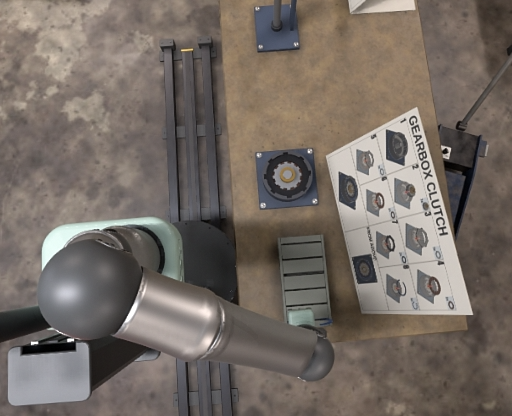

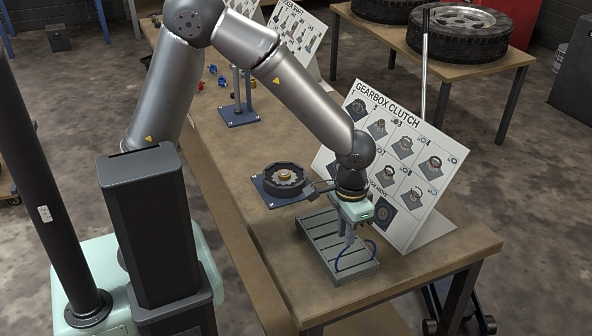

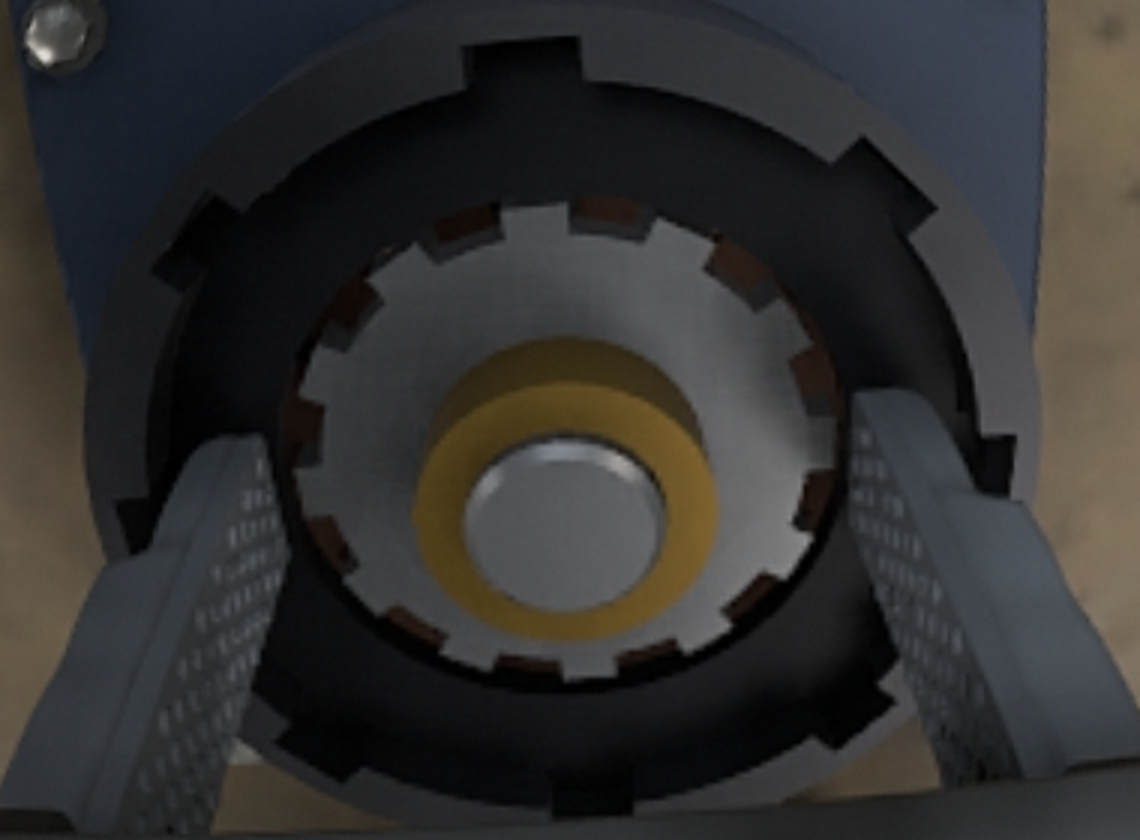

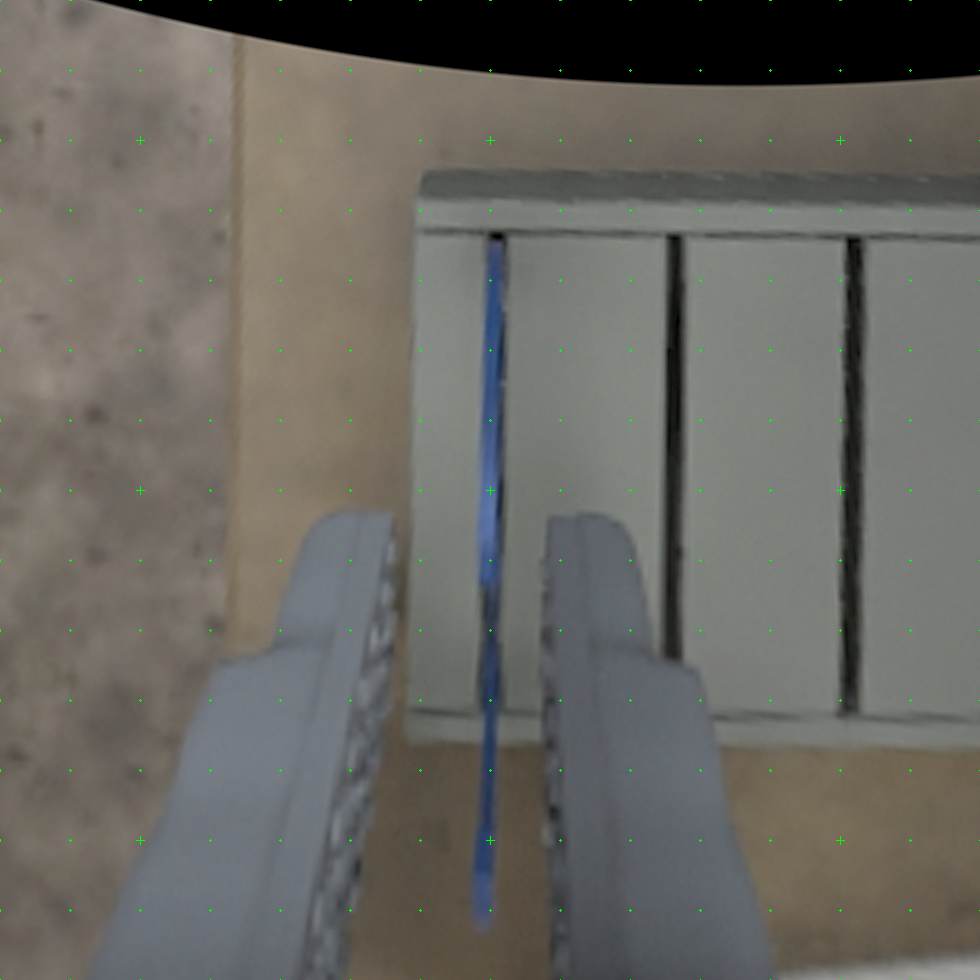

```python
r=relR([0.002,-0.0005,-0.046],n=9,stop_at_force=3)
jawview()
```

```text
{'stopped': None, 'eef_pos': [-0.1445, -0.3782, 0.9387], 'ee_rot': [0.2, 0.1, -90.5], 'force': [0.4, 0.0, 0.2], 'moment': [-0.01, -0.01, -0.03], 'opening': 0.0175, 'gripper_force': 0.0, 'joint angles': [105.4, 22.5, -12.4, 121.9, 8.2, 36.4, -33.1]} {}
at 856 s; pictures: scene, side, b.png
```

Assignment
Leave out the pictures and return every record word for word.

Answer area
```python
r=relR([0.002,-0.0005,-0.046],n=9,stop_at_force=3)
jawview()
```

```text
{'stopped': None, 'eef_pos': [-0.1445, -0.3782, 0.9387], 'ee_rot': [0.2, 0.1, -90.5], 'force': [0.4, 0.0, 0.2], 'moment': [-0.01, -0.01, -0.03], 'opening': 0.0175, 'gripper_force': 0.0, 'joint angles': [105.4, 22.5, -12.4, 121.9, 8.2, 36.4, -33.1]} {}
at 856 s; pictures: scene, side, b.png
```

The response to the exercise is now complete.